Romney’s attack is an attempt to blunt the effectiveness of the Texan’s number one asset: that Texas has created 40 percent of all the new jobs in the country since June 2009. The Romney campaign highlighted the fact that more than 1 million Texans are out of work and that the state’s unemployment rate has risen to its highest point in 20 years. They also tried to link the jobs issue to Perry’s immigration troubles, charging that undocumented immigrants have taken 40 percent of all of Texas’ new jobs since 2007.
Perry called that last charge “absolutely incorrect” during the debate, but even Perry’s defenders acknowledge that immigrants have received more jobs than U.S.-born Texans over the last few years. How many of them were undocumented is harder to tell, and the campaigns continued to spar over the details in the spin room.
If all Romney can do is muddy the waters around Perry's jobs record, count it at least as a partial victory, as it mitigates the advantage that the Texan might have on the campaign trail in trumpeting his success.
Some political observers were skeptical of how effective Romney’s efforts will be.
The tactic is "just a way to stay on offense, but I don't think he can put a dent in his record,” said Dan Bartlett, a former top White House adviser to George W. Bush and a Texan.

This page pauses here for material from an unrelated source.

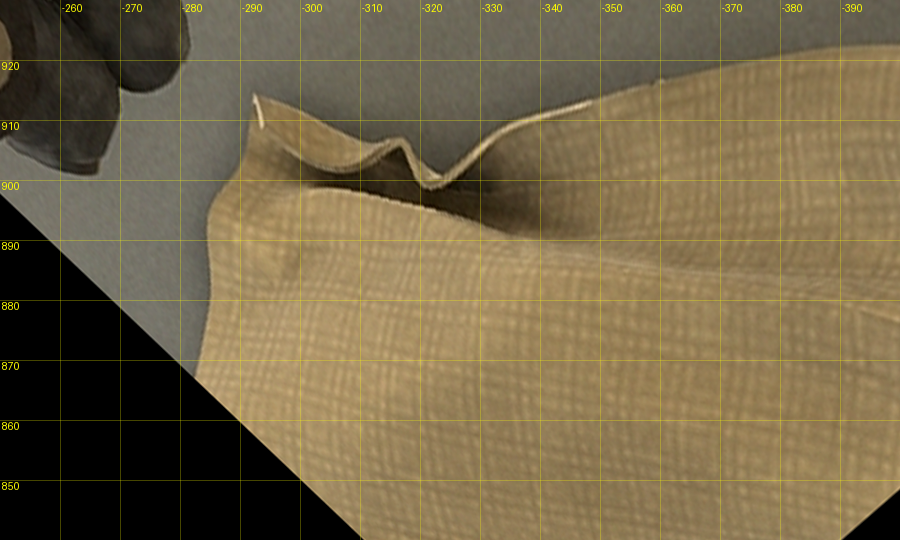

Jamie Burnett, who was a top New Hampshire official in Romney’s 2008 campaign but is now unaffiliated, said that “any additional doubt that Romney can raise among those considering Perry makes it that much harder for the Texas governor to repair his campaign and fight for vote share and dollars.”

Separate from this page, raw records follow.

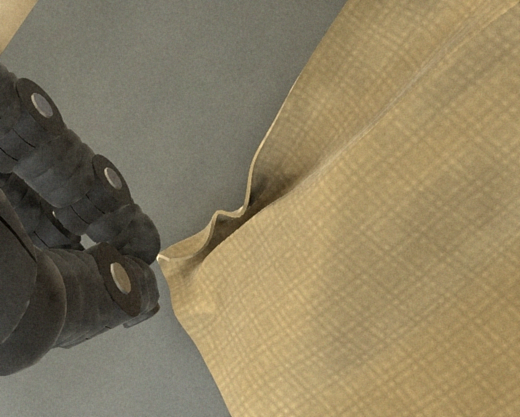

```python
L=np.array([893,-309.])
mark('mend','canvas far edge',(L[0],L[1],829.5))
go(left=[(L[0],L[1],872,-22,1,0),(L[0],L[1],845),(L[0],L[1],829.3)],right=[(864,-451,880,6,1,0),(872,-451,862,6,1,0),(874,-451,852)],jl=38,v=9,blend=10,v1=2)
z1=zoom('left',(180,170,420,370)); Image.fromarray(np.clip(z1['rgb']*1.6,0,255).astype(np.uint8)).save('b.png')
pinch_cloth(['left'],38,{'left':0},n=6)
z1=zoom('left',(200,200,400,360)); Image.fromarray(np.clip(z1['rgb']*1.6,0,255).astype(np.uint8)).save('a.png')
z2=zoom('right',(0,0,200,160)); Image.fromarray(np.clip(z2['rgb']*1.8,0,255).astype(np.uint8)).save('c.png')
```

And in Iowa -- which Perry will need to win to have momentum when the race moves to South Carolina and Florida after the Romney strongholds of New Hampshire and Nevada -- he has been especially hurt by his missteps on immigration.
“I think the issue of immigration completely blindsided the Republican nomination fight, and that issue more than any other has blunted any advantage Perry thought he might have on the jobs front,” said Tim Albrecht, a spokesman for Iowa Gov. Terry Branstad.

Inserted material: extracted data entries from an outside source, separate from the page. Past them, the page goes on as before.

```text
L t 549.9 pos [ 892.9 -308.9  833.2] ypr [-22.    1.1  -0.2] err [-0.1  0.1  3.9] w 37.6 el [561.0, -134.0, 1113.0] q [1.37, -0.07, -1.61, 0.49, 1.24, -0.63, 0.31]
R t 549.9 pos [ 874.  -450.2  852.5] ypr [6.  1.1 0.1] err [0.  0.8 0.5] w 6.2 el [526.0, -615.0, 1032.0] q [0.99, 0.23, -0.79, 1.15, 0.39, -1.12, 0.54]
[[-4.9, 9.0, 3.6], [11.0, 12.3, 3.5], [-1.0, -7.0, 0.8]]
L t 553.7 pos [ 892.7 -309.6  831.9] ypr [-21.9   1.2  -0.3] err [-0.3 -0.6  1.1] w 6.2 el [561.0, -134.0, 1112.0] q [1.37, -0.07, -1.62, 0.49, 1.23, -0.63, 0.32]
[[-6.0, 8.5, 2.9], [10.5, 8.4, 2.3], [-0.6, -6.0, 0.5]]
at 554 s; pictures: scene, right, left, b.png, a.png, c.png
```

An Iowa Republican in the state legislature who has not endorsed any of the candidates told HuffPost that “Perry’s jobs message isn't resonating” in the state.
“I hear very little love for Perry right now,” the state lawmaker said.
Cain is currently the hot ticket in the Hawkeye State, according to Republican sources there. And Bradshaw also reported from Florida : "I talk to people every day who are very credible Republicans who say to me with a straight face, 'If the election were today I would vote for Herman Cain.'"
Another top Iowa Republican official cautioned that Perry does not have a lot of time to turn the dynamic around in Iowa.
“Perry has effectively four weeks to do that,” the Republican told HuffPost, noting that once Thanksgiving hits, most Iowans tune politics out, setting the stage for big money TV ad wars to begin in December through the Jan. 3 caucuses.
Burnett said there is still time for Perry.
“I wouldn't count Rick Perry out yet. If he can find a way to win Iowa and South Carolina he has a chance to win the nomination,” he said. “Perry victories in Iowa and South Carolina changes everything and will surely set up Florida as a decisive contest.”
Ryan Grim reported from Las Vegas. Jon Ward reported from Washington.